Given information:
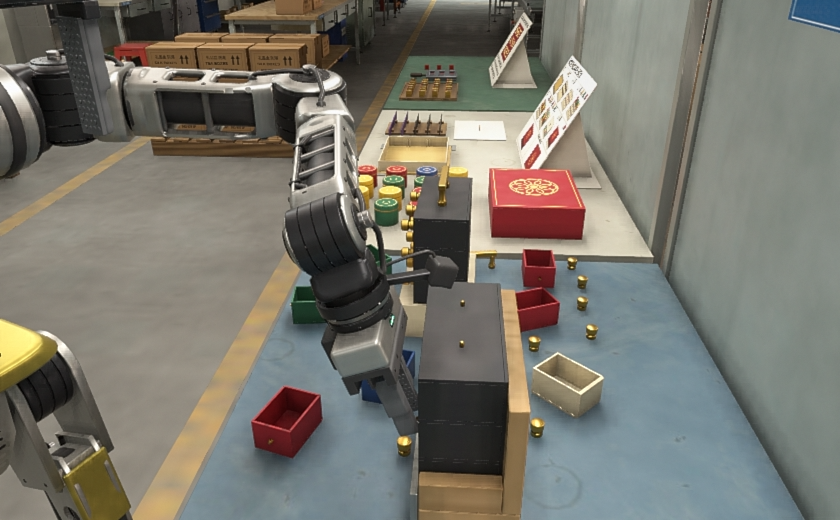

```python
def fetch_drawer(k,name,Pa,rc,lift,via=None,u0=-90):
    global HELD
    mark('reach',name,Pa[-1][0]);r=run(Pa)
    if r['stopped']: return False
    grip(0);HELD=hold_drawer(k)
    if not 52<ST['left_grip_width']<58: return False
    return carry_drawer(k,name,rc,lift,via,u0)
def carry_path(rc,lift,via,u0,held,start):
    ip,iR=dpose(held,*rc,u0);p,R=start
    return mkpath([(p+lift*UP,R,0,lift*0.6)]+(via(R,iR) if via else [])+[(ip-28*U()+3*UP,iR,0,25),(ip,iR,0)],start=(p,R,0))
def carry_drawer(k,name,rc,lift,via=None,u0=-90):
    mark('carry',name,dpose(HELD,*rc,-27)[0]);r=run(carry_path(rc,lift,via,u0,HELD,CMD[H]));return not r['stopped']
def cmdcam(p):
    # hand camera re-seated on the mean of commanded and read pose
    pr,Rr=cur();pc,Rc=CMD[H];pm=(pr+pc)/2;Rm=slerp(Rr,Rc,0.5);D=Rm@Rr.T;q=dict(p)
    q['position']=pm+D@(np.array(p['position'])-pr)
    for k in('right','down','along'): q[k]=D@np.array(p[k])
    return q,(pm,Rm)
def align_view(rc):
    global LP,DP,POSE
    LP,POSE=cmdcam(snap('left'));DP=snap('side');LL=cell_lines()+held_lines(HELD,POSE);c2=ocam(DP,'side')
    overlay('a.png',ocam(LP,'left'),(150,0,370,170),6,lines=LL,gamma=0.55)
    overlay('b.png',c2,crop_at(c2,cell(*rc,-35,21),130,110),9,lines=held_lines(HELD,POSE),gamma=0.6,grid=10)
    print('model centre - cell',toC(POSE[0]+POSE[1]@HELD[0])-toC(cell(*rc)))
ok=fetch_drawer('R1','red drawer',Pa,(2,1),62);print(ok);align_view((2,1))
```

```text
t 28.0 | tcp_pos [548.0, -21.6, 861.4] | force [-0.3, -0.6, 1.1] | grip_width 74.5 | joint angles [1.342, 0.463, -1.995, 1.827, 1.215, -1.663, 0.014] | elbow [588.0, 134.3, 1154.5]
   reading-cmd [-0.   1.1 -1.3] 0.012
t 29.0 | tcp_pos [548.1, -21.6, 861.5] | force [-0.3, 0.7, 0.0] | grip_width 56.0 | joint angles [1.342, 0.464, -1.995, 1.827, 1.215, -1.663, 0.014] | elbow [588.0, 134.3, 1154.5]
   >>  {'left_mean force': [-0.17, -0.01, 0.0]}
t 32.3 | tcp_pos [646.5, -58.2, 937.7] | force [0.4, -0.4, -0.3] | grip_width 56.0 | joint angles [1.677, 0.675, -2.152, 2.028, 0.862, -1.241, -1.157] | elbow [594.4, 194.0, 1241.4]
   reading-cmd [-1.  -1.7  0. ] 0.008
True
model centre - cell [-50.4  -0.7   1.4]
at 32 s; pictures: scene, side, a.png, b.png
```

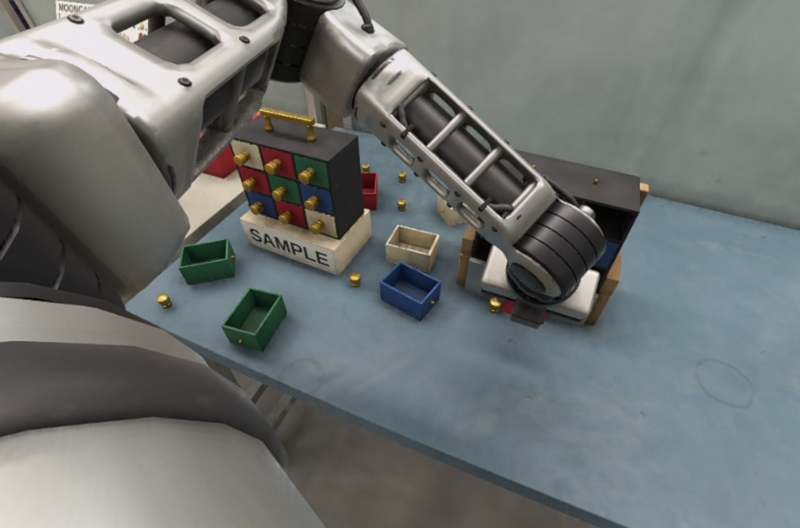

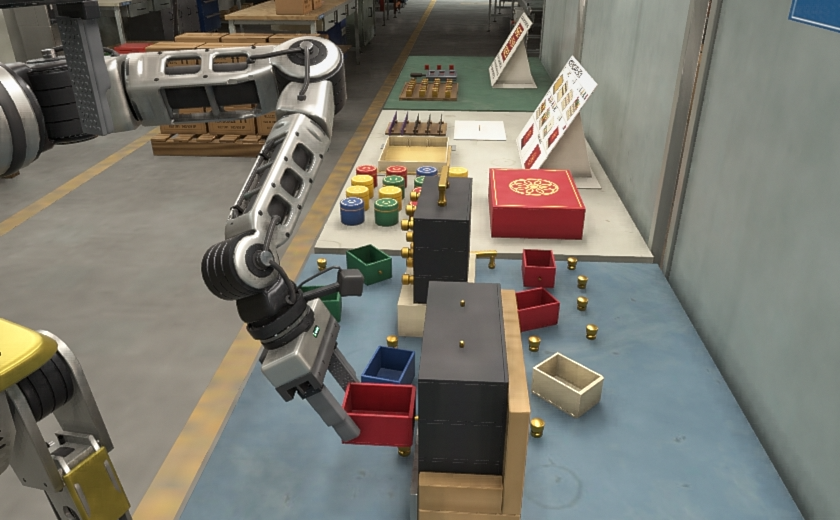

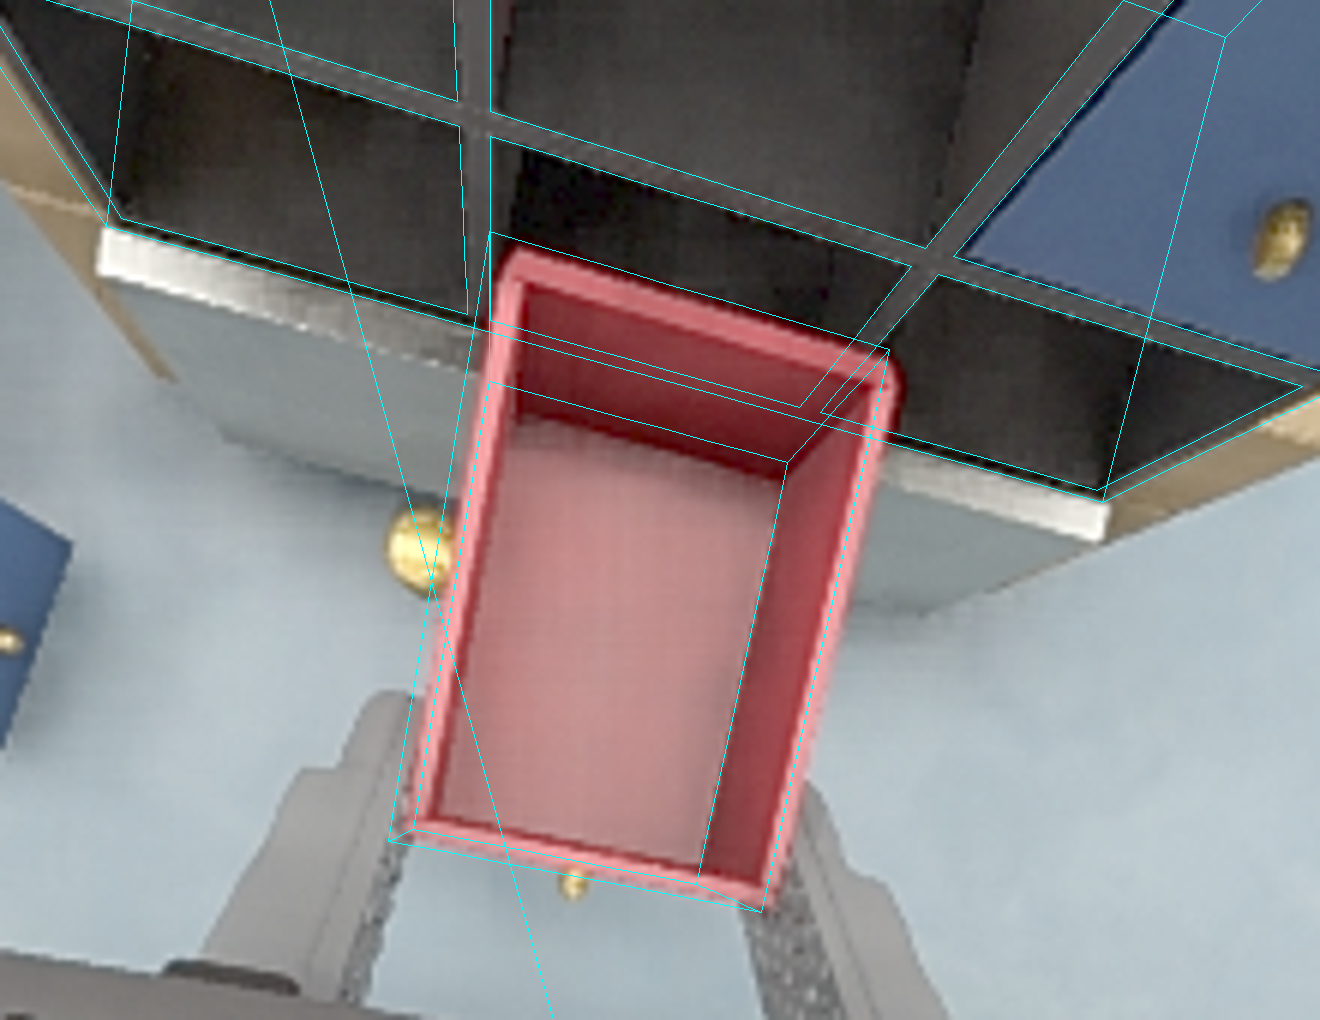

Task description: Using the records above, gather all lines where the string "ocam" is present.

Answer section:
    LP,POSE=cmdcam(snap('left'));DP=snap('side');LL=cell_lines()+held_lines(HELD,POSE);c2=ocam(DP,'side')
    overlay('a.png',ocam(LP,'left'),(150,0,370,170),6,lines=LL,gamma=0.55)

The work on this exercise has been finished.